Chroniques

par hervé könig

Péter Eötvös dirige l’Helsingin Kaupunginorkesteri
œuvres de Claude Debussy, Péter Eötvös et Zoltán Kodály

Musiikkitalo, Helsinki
- 24 octobre 2019
Péter Eötvös dirige l'Orchestre Philharmonique d'Helsinki
© csibi

Même au cœur des frimas finlandais, chassez le naturel, il revient au galop ! Nous avions promis une semaine entière dédiée à Éros, et voilà qu’Euterpe affole nos sens, via une affiche rencontrée en ville. Dès lors, comment résister à une soirée consacré à Debussy, Kodály et Eötvös, par le maître hongrois lui-même ? Cela valait bien une scène de ménage…

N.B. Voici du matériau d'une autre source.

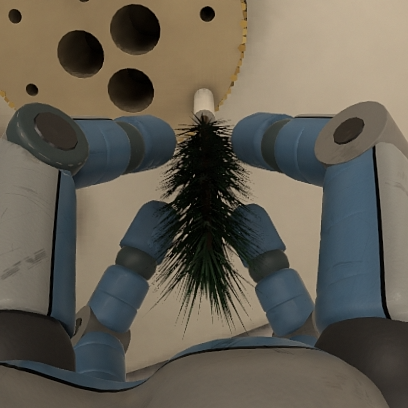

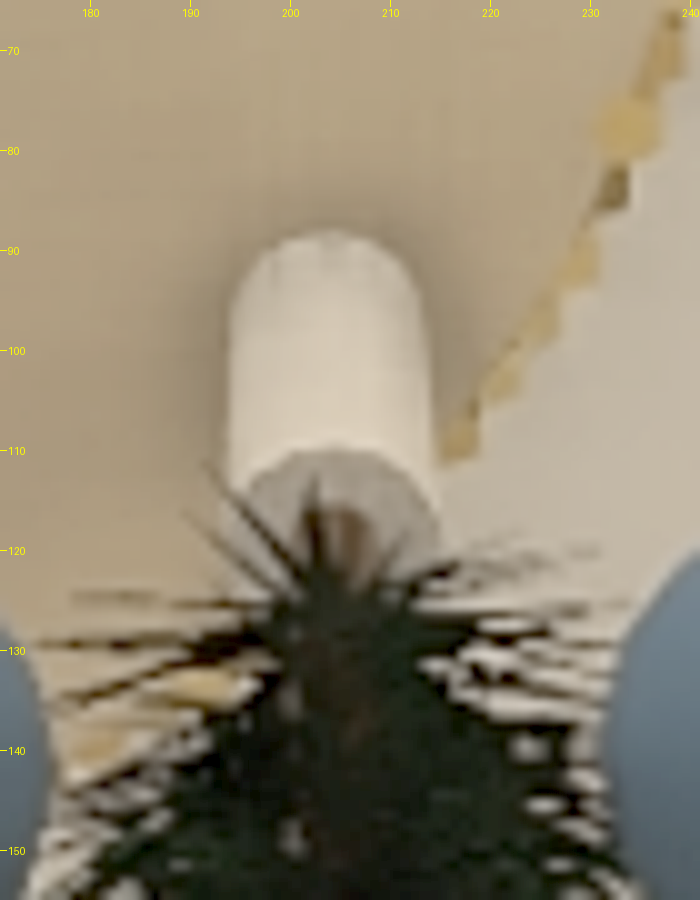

Commande de plusieurs institutions italiennes, Alle vittime senza nome (Aux victimes sans nom) fut créé le 8 mai 2017 à Milan, par la Filarmonica della Scala, un an et demi avant sa présentation française [lire notre chronique du 24 octobre 2018]. L’œuvre est un monument musical dédié aux hommes et femmes, d’origine arabe ou africaine, morts noyés en Méditerranée, non loin du pays de Verdi. On sait Péter Eötvös familier des hommages humanistes – aux astronautes de Columbia (Seven, 2006), notamment –, qui confie aujourd’hui : « durant la composition, des images terribles m’apparurent, aussi bien celles de visages pris isolément que celles de la masse inconcevable de ces gens debout dans le bateau, serrés les uns contre les autres. Ces images se transforment, dans la composition, en de tendres mélodies confiées à des instruments solistes, comme en de denses masses sonores jouées par l’orchestre tout entier » (citation extraite du site de l’éditeur Schott).

Ce requiem qui ne dit pas son nom – voire « requiem dansé » – s’ouvre sur les mesures d’un violon qui énonce le thème conducteur et dialogue bientôt avec un confrère. Symboliquement, les vents sont très sollicités dans le premier mouvement (Inquieto), brossant une houle marine aux rosseries imprévues. Le motif final, qui pouvait paraître fortuit, est repris en début de portion médiane (croche = 100), favorisant un sentiment de continuité. On retrouve une alternance entre les passages tendres, sinon sensuels, et plus nerveux, à la limite du grotesque. En définitive, le canot flotte encore et la vie se poursuit, malgré toute l’absurdité de la situation… Dans le troisième mouvement (noire + 72), un aspect ethnique se dégage, puis nocturne, comme signifiant l’approche d’une terre étrangère au clair de lune. Une harpe répétitive se distingue, un cor très présent, ainsi qu’une trompette avec sourdine, avec ces six notes finales qu’aimante un pôle.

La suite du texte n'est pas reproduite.